The government’s plans for reforming the House of Lords are in disarray. A substantial majority – 462 to 124 – in the House of Commons voted for reform but the motion to set out the timetable for the debate was withdrawn in the face of certain defeat. Without a timetable, the bill faces unending discussion that would wreak havoc with all the government’s other legislative plans. So this is not the victory it seems.
But why the fuss? How come a majority of 338 cannot get its way? Isn’t an elected second chamber obviously an improvement?
The answer is that there is no coherent view of what an improved second chamber would look like: those 462 all voted with different ideas in mind. The term of office (15 years, non-renewable), the method of election (PR on regional lists), the powers of the new house compared with the Commons (in theory, unchanged, but this is unlikely to stick): these are not just details of the government’s proposal but each is enough to sink the whole venture if supporters cannot agree amongst themselves.
The parallels with the proposal to change the electoral system for the House of Commons, rejected in a referendum last year, are striking.
The Liberal Democrats have insisted on this proposal as a condition of their participation in the coalition government. Most Conservatives don’t like at and the few that do think it is a low priority. Labour ostensibly supports it – it was in the 2010 general election manifesto – but in fact is doubtful: we have learned that opposition parties do not consider themselves bound by their own manifestos (do governing parties?) and, if Labour had really wanted to reform the House of Lords properly, it had 13 years with a clear majority in the Commons in which to do so. The opportunity to do damage to the coalition government and to widen the split between the two parties is just too good to miss.
In the case of electoral reform, the Conservatives were persuaded to support the bill in parliament because there was a referendum to come afterwards, in which they could then oppose it. This time, chastened by the experience of that referendum defeat, Liberal Democrat leader Nick Clegg insists that parliament should not “sub-contract to the British people” this decision. Does this look as much like principle as it does like fear?
The truth is that this proposal came from the same origin as the plan to change the electoral system, for the same reasons, with the same lack of preparation, and will meet the same fate. The fundamental changes to the British constitution and to British political culture that the Liberal Democrats (and this website) think necessary cannot be brought about by means of a coalition agreement between two parties, one of which opposes those plans and has only conceded them in order to get support for its economic and domestic policies. The Scottish Parliament, for example, did not spring unbidden from the Scotland Act but was preceded by years of debate in the Scottish Constitutional Convention. There has been no such attempt to find consensus on changes to the electoral system or the second chamber before the Liberal Democrats put them in the programme for government.
That those proposals are not succeeding is a regret but not a surprise.
“There has been no such attempt [as the Scottish Constitutional Convention] to find consensus on changes to the electoral system or the second chamber before the Liberal Democrats put them in the programme for government.”

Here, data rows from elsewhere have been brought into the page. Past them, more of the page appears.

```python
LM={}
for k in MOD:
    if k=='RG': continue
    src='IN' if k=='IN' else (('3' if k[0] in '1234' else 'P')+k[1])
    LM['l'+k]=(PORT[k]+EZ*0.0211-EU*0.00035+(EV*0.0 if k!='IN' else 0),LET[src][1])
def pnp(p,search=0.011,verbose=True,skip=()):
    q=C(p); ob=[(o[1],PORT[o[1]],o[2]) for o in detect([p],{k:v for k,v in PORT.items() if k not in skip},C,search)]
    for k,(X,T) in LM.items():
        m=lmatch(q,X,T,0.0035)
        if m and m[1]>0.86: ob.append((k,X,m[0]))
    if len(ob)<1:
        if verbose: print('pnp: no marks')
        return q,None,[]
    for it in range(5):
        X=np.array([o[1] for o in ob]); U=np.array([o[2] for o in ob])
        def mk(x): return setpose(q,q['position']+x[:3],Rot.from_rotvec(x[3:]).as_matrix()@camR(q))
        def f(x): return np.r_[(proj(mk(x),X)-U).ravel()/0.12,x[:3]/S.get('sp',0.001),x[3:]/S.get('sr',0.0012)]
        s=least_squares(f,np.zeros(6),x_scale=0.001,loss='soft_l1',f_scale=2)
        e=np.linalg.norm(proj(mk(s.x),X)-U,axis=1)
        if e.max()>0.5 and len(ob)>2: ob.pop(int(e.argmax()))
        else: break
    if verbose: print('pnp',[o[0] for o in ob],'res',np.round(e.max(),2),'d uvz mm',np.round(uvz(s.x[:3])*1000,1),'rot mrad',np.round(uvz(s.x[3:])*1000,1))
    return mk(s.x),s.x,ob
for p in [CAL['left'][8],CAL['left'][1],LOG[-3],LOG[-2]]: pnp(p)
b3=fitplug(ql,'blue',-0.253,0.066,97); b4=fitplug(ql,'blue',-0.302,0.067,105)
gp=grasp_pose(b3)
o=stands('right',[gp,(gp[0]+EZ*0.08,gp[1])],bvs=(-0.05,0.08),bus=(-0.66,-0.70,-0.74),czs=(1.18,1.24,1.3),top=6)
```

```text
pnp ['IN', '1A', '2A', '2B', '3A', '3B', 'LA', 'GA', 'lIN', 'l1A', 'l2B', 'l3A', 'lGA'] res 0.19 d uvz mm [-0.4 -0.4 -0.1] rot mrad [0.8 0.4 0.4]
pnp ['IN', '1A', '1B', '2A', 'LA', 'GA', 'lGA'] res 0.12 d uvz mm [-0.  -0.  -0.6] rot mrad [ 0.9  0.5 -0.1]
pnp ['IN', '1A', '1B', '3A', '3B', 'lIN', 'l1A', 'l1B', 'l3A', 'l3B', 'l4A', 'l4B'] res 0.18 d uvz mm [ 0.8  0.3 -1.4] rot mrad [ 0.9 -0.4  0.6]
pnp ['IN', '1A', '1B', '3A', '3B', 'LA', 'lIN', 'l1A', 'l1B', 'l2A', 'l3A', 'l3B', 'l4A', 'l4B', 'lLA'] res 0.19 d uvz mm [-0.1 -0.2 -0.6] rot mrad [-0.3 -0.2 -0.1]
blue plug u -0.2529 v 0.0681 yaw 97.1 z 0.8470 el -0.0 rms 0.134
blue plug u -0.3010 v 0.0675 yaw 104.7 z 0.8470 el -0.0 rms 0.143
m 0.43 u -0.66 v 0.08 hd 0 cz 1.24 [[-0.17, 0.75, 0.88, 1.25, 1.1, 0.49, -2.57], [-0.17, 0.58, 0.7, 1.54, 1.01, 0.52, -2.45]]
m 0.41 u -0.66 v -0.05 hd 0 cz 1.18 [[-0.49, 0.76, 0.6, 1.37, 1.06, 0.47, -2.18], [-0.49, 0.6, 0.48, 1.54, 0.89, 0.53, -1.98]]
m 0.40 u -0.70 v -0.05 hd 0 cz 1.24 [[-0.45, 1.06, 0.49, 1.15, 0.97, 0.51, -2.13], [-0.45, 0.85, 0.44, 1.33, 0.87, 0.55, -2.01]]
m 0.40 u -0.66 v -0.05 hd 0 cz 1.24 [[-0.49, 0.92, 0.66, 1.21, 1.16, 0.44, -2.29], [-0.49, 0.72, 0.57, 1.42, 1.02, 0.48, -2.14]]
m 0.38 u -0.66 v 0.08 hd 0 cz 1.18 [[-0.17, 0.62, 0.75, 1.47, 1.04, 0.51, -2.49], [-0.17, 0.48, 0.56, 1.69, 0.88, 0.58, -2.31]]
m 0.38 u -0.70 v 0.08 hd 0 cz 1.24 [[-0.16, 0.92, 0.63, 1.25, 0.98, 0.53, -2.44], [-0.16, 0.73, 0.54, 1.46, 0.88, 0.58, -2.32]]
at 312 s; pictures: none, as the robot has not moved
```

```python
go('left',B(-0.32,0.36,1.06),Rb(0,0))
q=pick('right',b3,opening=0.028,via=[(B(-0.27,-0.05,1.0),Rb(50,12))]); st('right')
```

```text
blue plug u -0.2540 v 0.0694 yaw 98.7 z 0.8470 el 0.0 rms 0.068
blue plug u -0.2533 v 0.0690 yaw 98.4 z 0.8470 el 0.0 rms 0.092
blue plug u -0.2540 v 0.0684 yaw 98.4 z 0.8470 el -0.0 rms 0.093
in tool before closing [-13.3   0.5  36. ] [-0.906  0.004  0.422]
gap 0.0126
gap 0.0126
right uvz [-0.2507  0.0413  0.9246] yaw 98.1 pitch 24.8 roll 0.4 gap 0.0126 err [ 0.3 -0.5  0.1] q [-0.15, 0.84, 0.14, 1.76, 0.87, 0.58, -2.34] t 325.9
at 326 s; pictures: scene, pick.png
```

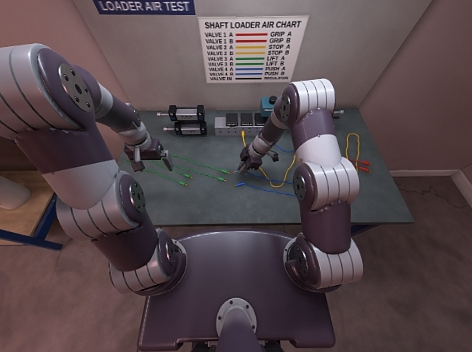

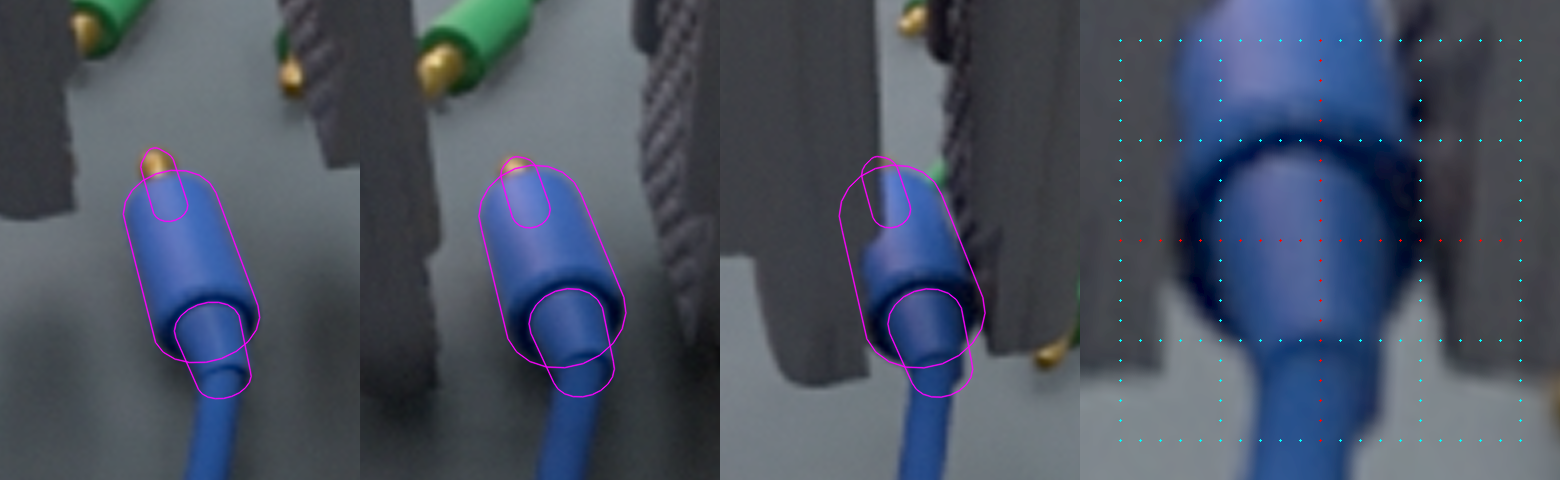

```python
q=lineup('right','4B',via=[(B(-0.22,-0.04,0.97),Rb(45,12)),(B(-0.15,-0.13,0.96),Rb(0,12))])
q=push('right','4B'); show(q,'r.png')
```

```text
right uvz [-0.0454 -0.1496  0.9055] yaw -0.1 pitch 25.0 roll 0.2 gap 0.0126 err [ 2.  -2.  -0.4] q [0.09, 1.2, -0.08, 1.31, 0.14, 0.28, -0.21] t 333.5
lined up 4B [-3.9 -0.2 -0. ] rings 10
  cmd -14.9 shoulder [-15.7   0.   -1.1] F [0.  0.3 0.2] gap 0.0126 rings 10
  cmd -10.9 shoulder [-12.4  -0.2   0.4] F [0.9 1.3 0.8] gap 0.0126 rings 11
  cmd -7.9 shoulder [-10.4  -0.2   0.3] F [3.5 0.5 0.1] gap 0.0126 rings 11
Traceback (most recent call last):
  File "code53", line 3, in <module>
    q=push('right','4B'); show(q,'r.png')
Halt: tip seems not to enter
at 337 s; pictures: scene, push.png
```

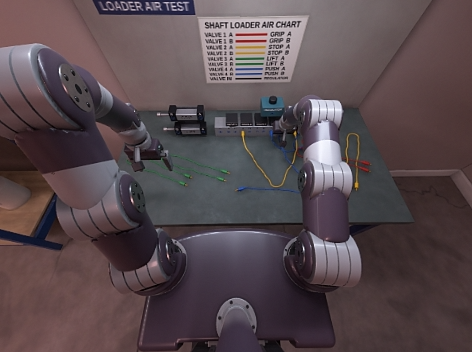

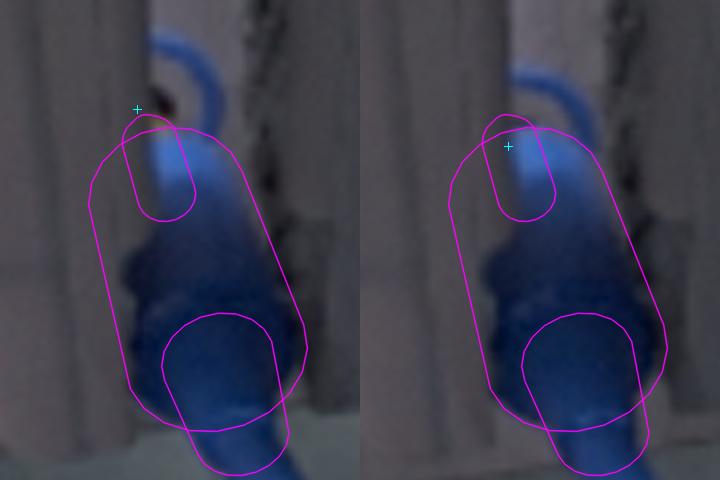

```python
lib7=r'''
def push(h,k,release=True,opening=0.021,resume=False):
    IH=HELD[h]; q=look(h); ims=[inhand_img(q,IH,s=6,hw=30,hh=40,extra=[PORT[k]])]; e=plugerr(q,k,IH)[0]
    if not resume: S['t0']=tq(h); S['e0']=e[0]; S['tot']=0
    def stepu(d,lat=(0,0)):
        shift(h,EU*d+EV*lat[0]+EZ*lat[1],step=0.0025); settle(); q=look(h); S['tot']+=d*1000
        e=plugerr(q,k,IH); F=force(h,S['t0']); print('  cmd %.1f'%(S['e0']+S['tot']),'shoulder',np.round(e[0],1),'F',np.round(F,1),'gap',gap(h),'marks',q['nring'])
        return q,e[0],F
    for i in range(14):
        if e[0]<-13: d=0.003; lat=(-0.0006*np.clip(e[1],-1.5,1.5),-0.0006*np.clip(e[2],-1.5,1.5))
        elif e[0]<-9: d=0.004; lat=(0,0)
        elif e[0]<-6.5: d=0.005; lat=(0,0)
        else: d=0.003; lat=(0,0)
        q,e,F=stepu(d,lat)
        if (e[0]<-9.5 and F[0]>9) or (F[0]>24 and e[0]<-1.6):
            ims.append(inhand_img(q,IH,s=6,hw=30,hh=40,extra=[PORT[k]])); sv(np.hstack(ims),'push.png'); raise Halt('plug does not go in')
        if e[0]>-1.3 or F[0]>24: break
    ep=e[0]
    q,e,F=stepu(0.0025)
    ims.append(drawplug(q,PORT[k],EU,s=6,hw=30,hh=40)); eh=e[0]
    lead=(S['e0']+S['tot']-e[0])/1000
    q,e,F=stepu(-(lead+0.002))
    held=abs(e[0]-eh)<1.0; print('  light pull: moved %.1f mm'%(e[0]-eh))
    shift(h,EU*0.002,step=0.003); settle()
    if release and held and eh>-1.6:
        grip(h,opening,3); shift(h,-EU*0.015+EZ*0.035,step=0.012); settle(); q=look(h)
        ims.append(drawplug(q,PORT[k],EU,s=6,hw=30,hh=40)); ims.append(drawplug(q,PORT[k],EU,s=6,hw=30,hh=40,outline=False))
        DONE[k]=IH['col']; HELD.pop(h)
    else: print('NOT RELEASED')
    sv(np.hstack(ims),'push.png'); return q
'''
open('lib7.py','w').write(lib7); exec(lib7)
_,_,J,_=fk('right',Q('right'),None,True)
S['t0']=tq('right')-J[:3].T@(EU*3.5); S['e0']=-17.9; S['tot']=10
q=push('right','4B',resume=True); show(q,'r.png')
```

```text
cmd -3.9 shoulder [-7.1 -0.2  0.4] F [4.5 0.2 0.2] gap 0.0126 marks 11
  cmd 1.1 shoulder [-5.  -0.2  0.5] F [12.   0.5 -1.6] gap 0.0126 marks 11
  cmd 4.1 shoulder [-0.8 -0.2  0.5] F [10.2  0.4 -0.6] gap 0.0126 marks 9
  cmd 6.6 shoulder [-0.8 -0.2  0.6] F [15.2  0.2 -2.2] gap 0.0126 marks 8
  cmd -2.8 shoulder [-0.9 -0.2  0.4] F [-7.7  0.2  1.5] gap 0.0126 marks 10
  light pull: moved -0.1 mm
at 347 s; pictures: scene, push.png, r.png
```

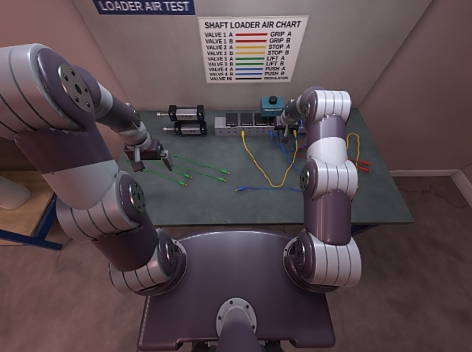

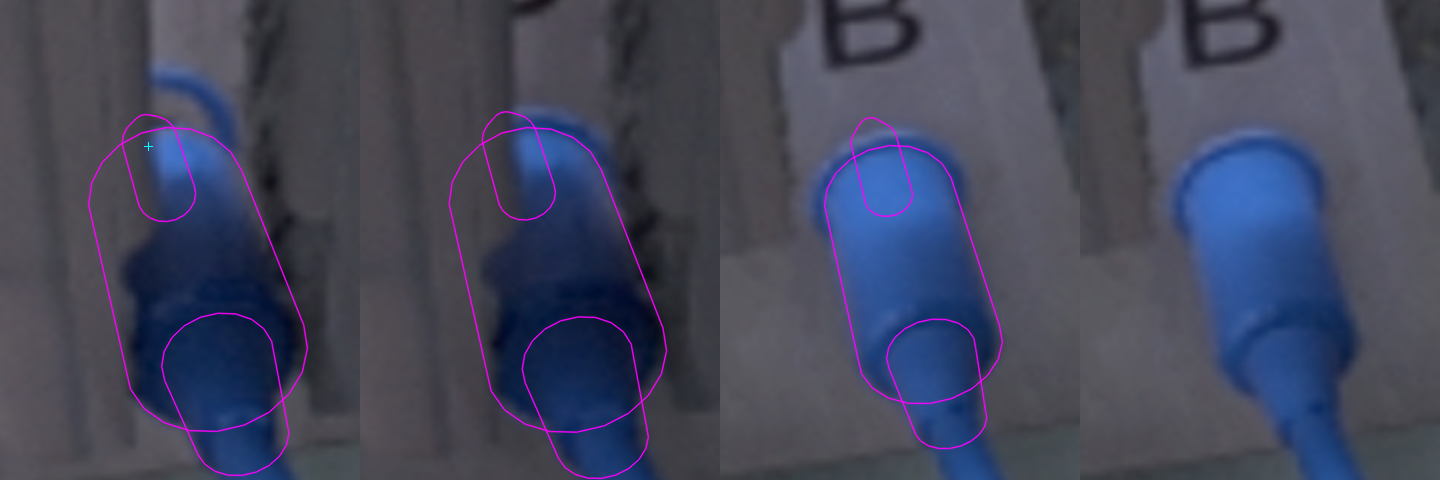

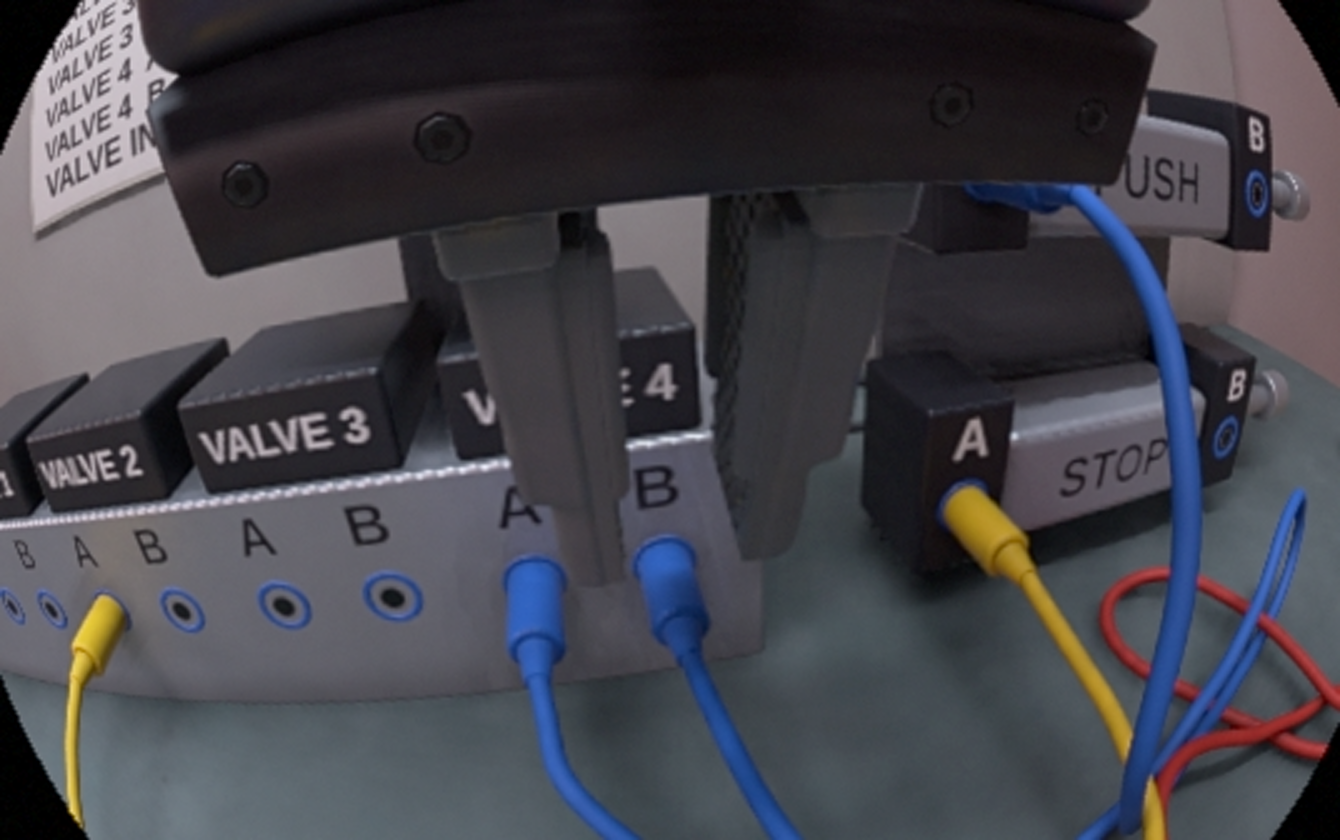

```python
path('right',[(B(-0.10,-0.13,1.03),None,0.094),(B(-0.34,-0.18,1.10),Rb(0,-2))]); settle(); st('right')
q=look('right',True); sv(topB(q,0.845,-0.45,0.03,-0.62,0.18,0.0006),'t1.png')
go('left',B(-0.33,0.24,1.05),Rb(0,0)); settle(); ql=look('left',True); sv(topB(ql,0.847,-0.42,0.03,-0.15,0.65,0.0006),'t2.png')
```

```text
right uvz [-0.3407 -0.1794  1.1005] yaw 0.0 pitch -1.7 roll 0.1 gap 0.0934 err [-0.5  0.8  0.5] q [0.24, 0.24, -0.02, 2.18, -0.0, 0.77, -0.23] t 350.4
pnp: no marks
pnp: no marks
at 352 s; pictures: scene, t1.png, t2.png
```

Because no such consensus is possible, at least within the political parties. The Conservatives are implacably opposed to electoral reform and, as we have seen, hopelessly divided on HoL reform (despite the fact that the Coalition’s proposals were designed to appease most critics). In office, Labour did nothing, and in opposition seem interested only in, well, opposition.
The only possible benefit that an SCC-style body might have made would be to raise awareness of the issues among the general public so that they would be better informed, less easily misled, and more motivated to participate. Maybe.